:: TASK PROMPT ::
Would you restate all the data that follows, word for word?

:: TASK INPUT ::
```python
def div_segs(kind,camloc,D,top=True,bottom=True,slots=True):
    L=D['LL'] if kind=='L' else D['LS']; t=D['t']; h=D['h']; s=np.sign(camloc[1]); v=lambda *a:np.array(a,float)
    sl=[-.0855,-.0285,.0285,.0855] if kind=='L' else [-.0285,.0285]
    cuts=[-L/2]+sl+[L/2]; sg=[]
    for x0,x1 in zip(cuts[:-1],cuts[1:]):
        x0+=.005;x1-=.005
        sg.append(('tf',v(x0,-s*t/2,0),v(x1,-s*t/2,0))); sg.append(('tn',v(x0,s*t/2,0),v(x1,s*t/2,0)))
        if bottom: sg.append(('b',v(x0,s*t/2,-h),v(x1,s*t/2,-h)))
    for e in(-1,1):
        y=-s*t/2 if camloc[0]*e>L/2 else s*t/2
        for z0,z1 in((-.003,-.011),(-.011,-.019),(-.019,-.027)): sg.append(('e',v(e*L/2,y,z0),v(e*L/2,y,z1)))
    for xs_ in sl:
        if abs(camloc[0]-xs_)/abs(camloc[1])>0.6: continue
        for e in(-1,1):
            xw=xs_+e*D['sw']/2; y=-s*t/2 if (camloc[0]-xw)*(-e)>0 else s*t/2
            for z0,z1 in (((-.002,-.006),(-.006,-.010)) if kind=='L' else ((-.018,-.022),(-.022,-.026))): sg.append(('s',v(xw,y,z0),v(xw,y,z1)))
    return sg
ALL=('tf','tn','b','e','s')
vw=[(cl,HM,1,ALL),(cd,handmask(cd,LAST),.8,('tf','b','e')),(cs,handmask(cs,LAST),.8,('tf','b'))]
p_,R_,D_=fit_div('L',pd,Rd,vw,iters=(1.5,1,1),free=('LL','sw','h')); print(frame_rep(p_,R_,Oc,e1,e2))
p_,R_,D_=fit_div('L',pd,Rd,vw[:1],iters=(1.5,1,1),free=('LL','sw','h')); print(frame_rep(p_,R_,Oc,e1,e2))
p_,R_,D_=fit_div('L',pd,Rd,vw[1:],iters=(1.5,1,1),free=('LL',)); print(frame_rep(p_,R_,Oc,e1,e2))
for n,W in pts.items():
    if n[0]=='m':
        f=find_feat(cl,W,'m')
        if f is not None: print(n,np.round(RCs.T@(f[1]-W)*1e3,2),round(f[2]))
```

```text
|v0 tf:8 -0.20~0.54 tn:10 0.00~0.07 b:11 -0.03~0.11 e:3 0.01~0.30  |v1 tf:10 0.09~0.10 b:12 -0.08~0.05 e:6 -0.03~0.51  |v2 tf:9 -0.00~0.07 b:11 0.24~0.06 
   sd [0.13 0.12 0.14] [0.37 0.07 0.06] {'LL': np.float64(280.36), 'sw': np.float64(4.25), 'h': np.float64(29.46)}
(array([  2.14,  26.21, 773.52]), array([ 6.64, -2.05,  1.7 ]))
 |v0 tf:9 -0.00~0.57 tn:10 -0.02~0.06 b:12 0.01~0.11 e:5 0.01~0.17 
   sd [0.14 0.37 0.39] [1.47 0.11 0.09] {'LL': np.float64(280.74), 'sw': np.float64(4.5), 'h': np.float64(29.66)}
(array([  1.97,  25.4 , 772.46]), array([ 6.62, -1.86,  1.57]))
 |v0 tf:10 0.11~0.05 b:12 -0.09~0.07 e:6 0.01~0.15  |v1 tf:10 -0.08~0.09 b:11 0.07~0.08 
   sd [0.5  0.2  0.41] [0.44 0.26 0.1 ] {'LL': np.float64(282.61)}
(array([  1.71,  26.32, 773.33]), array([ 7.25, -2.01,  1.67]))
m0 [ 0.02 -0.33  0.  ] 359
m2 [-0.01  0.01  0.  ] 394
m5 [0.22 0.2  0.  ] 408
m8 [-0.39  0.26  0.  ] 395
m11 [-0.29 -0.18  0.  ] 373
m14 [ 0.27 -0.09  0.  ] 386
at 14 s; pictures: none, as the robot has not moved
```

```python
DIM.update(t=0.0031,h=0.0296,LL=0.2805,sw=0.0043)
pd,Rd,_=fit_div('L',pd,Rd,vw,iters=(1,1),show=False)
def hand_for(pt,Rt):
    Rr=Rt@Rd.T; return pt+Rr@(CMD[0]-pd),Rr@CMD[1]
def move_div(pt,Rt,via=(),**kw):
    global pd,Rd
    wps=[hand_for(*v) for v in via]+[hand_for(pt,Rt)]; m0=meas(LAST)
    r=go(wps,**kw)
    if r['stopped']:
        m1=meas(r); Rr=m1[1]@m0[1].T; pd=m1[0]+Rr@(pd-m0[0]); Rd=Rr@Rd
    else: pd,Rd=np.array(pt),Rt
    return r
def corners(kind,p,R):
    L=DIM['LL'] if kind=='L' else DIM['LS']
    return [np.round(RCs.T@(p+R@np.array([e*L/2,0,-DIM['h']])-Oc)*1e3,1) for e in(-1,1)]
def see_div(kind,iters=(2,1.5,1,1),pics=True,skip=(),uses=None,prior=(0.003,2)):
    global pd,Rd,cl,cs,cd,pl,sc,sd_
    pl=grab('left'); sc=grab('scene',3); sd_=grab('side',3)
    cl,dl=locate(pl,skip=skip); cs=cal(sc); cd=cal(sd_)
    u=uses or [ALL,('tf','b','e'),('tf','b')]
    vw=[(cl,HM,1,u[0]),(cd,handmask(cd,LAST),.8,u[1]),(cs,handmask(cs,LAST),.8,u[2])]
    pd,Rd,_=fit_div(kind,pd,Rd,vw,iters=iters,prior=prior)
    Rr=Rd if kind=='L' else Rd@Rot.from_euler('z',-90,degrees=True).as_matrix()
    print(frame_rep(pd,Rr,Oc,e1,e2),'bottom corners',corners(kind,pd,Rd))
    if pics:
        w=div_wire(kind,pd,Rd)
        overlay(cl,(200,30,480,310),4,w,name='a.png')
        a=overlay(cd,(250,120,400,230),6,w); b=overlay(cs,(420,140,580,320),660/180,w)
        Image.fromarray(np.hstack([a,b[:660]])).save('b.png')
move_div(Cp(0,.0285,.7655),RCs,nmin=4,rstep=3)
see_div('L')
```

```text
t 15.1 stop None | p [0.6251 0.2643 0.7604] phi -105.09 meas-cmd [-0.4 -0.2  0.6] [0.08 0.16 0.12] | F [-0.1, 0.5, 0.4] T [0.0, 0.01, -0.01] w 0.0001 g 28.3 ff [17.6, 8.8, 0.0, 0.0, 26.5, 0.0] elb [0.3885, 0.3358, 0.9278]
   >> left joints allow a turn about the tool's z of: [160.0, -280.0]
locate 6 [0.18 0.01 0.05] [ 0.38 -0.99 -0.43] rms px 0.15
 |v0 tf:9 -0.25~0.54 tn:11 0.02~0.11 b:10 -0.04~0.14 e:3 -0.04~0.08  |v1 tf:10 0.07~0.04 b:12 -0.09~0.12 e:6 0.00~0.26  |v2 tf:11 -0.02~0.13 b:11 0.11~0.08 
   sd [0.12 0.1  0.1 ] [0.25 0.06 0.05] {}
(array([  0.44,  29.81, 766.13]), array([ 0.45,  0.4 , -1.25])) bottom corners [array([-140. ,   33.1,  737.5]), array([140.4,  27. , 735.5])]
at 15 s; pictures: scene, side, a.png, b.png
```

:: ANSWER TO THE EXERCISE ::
```python
def div_segs(kind,camloc,D,top=True,bottom=True,slots=True):
    L=D['LL'] if kind=='L' else D['LS']; t=D['t']; h=D['h']; s=np.sign(camloc[1]); v=lambda *a:np.array(a,float)
    sl=[-.0855,-.0285,.0285,.0855] if kind=='L' else [-.0285,.0285]
    cuts=[-L/2]+sl+[L/2]; sg=[]
    for x0,x1 in zip(cuts[:-1],cuts[1:]):
        x0+=.005;x1-=.005
        sg.append(('tf',v(x0,-s*t/2,0),v(x1,-s*t/2,0))); sg.append(('tn',v(x0,s*t/2,0),v(x1,s*t/2,0)))
        if bottom: sg.append(('b',v(x0,s*t/2,-h),v(x1,s*t/2,-h)))
    for e in(-1,1):
        y=-s*t/2 if camloc[0]*e>L/2 else s*t/2
        for z0,z1 in((-.003,-.011),(-.011,-.019),(-.019,-.027)): sg.append(('e',v(e*L/2,y,z0),v(e*L/2,y,z1)))
    for xs_ in sl:
        if abs(camloc[0]-xs_)/abs(camloc[1])>0.6: continue
        for e in(-1,1):
            xw=xs_+e*D['sw']/2; y=-s*t/2 if (camloc[0]-xw)*(-e)>0 else s*t/2
            for z0,z1 in (((-.002,-.006),(-.006,-.010)) if kind=='L' else ((-.018,-.022),(-.022,-.026))): sg.append(('s',v(xw,y,z0),v(xw,y,z1)))
    return sg
ALL=('tf','tn','b','e','s')
vw=[(cl,HM,1,ALL),(cd,handmask(cd,LAST),.8,('tf','b','e')),(cs,handmask(cs,LAST),.8,('tf','b'))]
p_,R_,D_=fit_div('L',pd,Rd,vw,iters=(1.5,1,1),free=('LL','sw','h')); print(frame_rep(p_,R_,Oc,e1,e2))
p_,R_,D_=fit_div('L',pd,Rd,vw[:1],iters=(1.5,1,1),free=('LL','sw','h')); print(frame_rep(p_,R_,Oc,e1,e2))
p_,R_,D_=fit_div('L',pd,Rd,vw[1:],iters=(1.5,1,1),free=('LL',)); print(frame_rep(p_,R_,Oc,e1,e2))
for n,W in pts.items():
    if n[0]=='m':
        f=find_feat(cl,W,'m')
        if f is not None: print(n,np.round(RCs.T@(f[1]-W)*1e3,2),round(f[2]))
```

```text
|v0 tf:8 -0.20~0.54 tn:10 0.00~0.07 b:11 -0.03~0.11 e:3 0.01~0.30  |v1 tf:10 0.09~0.10 b:12 -0.08~0.05 e:6 -0.03~0.51  |v2 tf:9 -0.00~0.07 b:11 0.24~0.06 
   sd [0.13 0.12 0.14] [0.37 0.07 0.06] {'LL': np.float64(280.36), 'sw': np.float64(4.25), 'h': np.float64(29.46)}
(array([  2.14,  26.21, 773.52]), array([ 6.64, -2.05,  1.7 ]))
 |v0 tf:9 -0.00~0.57 tn:10 -0.02~0.06 b:12 0.01~0.11 e:5 0.01~0.17 
   sd [0.14 0.37 0.39] [1.47 0.11 0.09] {'LL': np.float64(280.74), 'sw': np.float64(4.5), 'h': np.float64(29.66)}
(array([  1.97,  25.4 , 772.46]), array([ 6.62, -1.86,  1.57]))
 |v0 tf:10 0.11~0.05 b:12 -0.09~0.07 e:6 0.01~0.15  |v1 tf:10 -0.08~0.09 b:11 0.07~0.08 
   sd [0.5  0.2  0.41] [0.44 0.26 0.1 ] {'LL': np.float64(282.61)}
(array([  1.71,  26.32, 773.33]), array([ 7.25, -2.01,  1.67]))
m0 [ 0.02 -0.33  0.  ] 359
m2 [-0.01  0.01  0.  ] 394
m5 [0.22 0.2  0.  ] 408
m8 [-0.39  0.26  0.  ] 395
m11 [-0.29 -0.18  0.  ] 373
m14 [ 0.27 -0.09  0.  ] 386
at 14 s; pictures: none, as the robot has not moved
```

```python
DIM.update(t=0.0031,h=0.0296,LL=0.2805,sw=0.0043)
pd,Rd,_=fit_div('L',pd,Rd,vw,iters=(1,1),show=False)
def hand_for(pt,Rt):
    Rr=Rt@Rd.T; return pt+Rr@(CMD[0]-pd),Rr@CMD[1]
def move_div(pt,Rt,via=(),**kw):
    global pd,Rd
    wps=[hand_for(*v) for v in via]+[hand_for(pt,Rt)]; m0=meas(LAST)
    r=go(wps,**kw)
    if r['stopped']:
        m1=meas(r); Rr=m1[1]@m0[1].T; pd=m1[0]+Rr@(pd-m0[0]); Rd=Rr@Rd
    else: pd,Rd=np.array(pt),Rt
    return r
def corners(kind,p,R):
    L=DIM['LL'] if kind=='L' else DIM['LS']
    return [np.round(RCs.T@(p+R@np.array([e*L/2,0,-DIM['h']])-Oc)*1e3,1) for e in(-1,1)]
def see_div(kind,iters=(2,1.5,1,1),pics=True,skip=(),uses=None,prior=(0.003,2)):
    global pd,Rd,cl,cs,cd,pl,sc,sd_
    pl=grab('left'); sc=grab('scene',3); sd_=grab('side',3)
    cl,dl=locate(pl,skip=skip); cs=cal(sc); cd=cal(sd_)
    u=uses or [ALL,('tf','b','e'),('tf','b')]
    vw=[(cl,HM,1,u[0]),(cd,handmask(cd,LAST),.8,u[1]),(cs,handmask(cs,LAST),.8,u[2])]
    pd,Rd,_=fit_div(kind,pd,Rd,vw,iters=iters,prior=prior)
    Rr=Rd if kind=='L' else Rd@Rot.from_euler('z',-90,degrees=True).as_matrix()
    print(frame_rep(pd,Rr,Oc,e1,e2),'bottom corners',corners(kind,pd,Rd))
    if pics:
        w=div_wire(kind,pd,Rd)
        overlay(cl,(200,30,480,310),4,w,name='a.png')
        a=overlay(cd,(250,120,400,230),6,w); b=overlay(cs,(420,140,580,320),660/180,w)
        Image.fromarray(np.hstack([a,b[:660]])).save('b.png')
move_div(Cp(0,.0285,.7655),RCs,nmin=4,rstep=3)
see_div('L')
```

```text
t 15.1 stop None | p [0.6251 0.2643 0.7604] phi -105.09 meas-cmd [-0.4 -0.2  0.6] [0.08 0.16 0.12] | F [-0.1, 0.5, 0.4] T [0.0, 0.01, -0.01] w 0.0001 g 28.3 ff [17.6, 8.8, 0.0, 0.0, 26.5, 0.0] elb [0.3885, 0.3358, 0.9278]
   >> left joints allow a turn about the tool's z of: [160.0, -280.0]
locate 6 [0.18 0.01 0.05] [ 0.38 -0.99 -0.43] rms px 0.15
 |v0 tf:9 -0.25~0.54 tn:11 0.02~0.11 b:10 -0.04~0.14 e:3 -0.04~0.08  |v1 tf:10 0.07~0.04 b:12 -0.09~0.12 e:6 0.00~0.26  |v2 tf:11 -0.02~0.13 b:11 0.11~0.08 
   sd [0.12 0.1  0.1 ] [0.25 0.06 0.05] {}
(array([  0.44,  29.81, 766.13]), array([ 0.45,  0.4 , -1.25])) bottom corners [array([-140. ,   33.1,  737.5]), array([140.4,  27. , 735.5])]
at 15 s; pictures: scene, side, a.png, b.png
```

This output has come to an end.